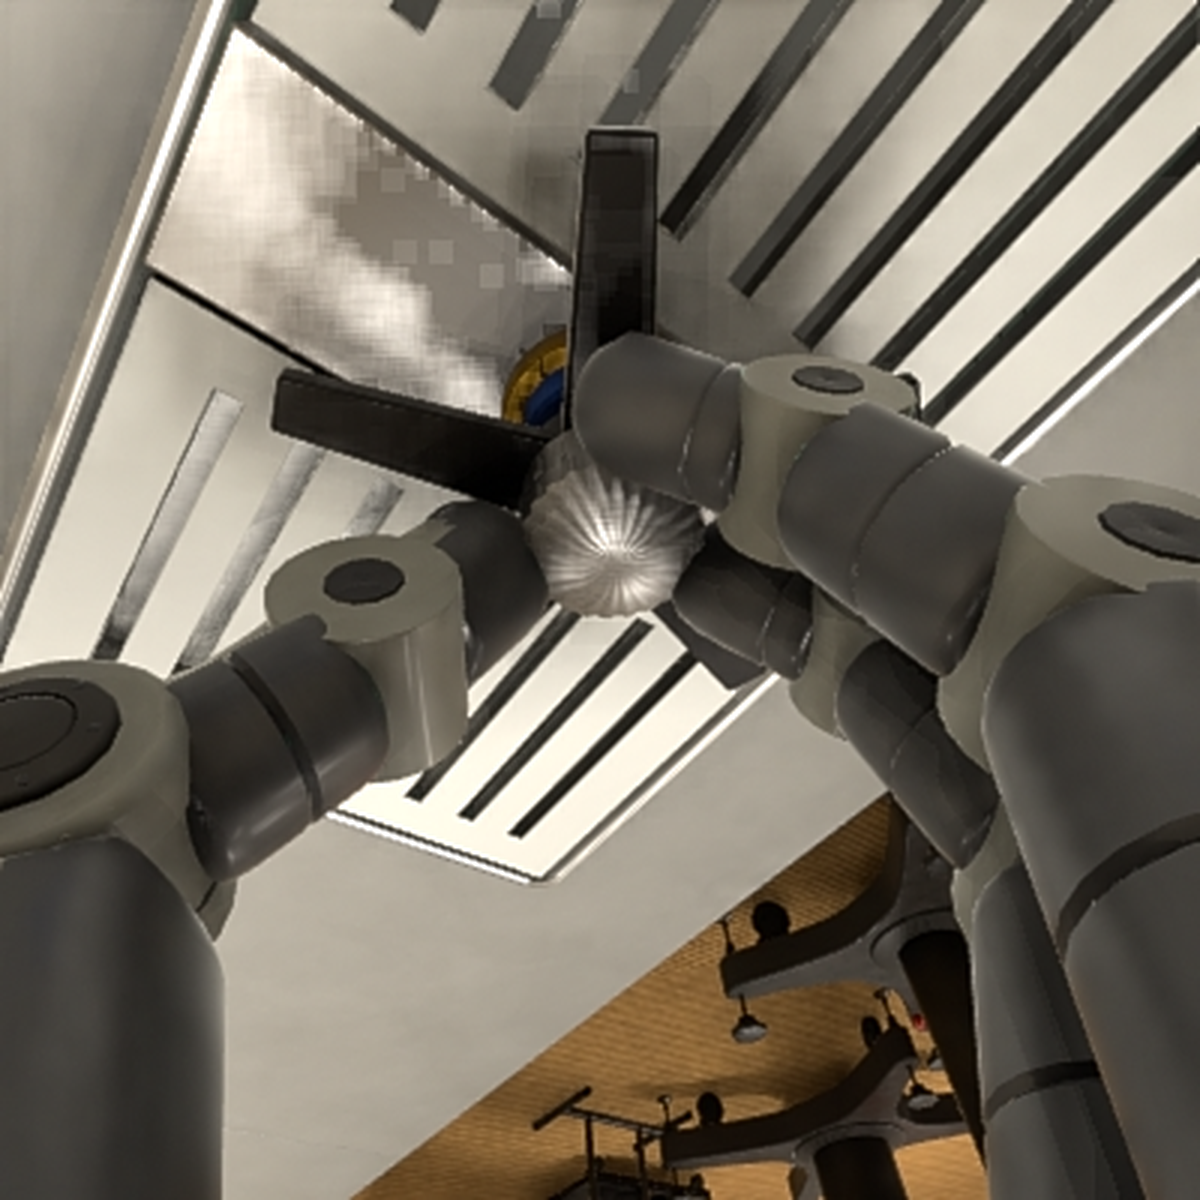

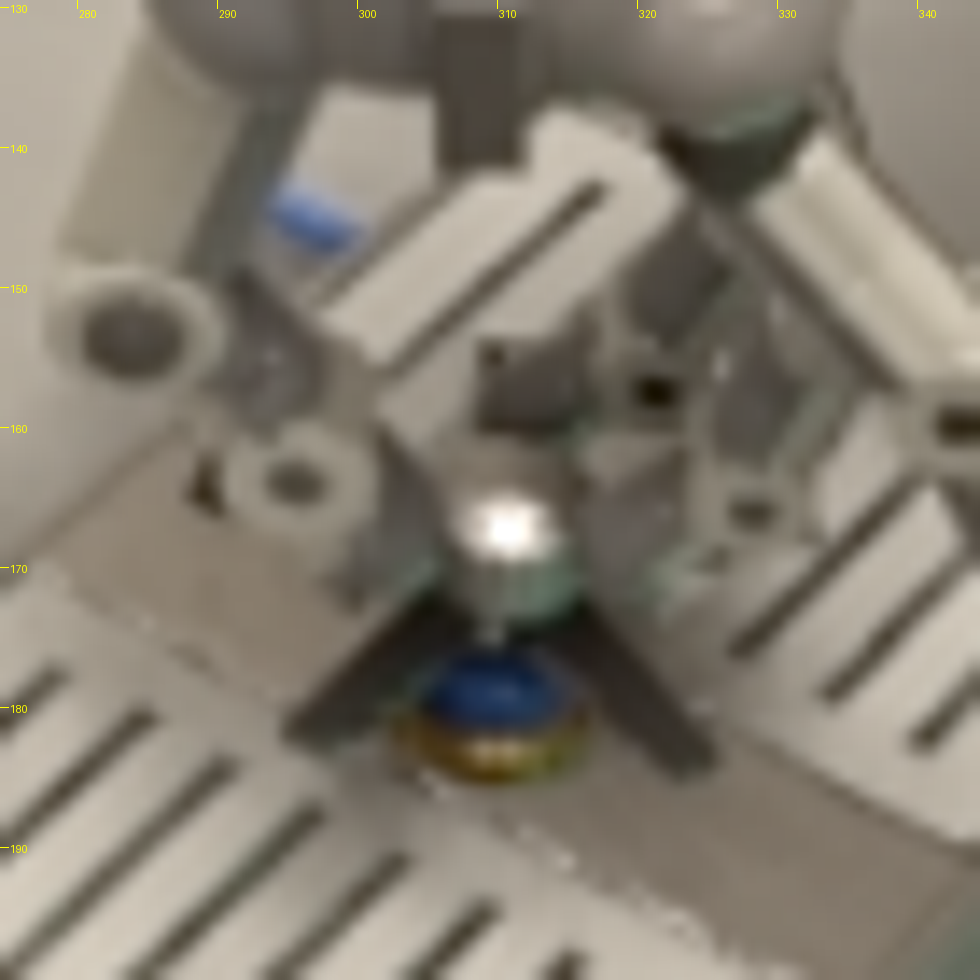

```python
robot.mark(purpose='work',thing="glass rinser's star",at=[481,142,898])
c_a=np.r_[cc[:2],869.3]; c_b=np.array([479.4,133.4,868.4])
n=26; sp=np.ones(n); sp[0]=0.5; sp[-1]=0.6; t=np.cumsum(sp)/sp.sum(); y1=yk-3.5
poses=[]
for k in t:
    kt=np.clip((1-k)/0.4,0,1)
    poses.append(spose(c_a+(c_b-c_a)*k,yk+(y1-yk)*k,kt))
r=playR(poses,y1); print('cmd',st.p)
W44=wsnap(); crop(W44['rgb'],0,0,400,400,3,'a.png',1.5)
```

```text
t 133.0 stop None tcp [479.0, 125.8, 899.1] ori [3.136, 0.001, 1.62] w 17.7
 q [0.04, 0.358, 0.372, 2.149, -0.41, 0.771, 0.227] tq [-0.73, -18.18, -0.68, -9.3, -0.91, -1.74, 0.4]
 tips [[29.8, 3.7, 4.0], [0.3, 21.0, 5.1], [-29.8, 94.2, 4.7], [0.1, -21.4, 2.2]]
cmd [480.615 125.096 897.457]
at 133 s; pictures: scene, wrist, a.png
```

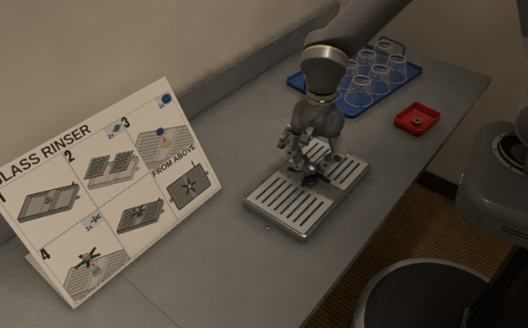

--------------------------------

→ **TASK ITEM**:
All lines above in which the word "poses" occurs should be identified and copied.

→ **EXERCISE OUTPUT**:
poses=[]
    poses.append(spose(c_a+(c_b-c_a)*k,yk+(y1-yk)*k,kt))
r=playR(poses,y1); print('cmd',st.p)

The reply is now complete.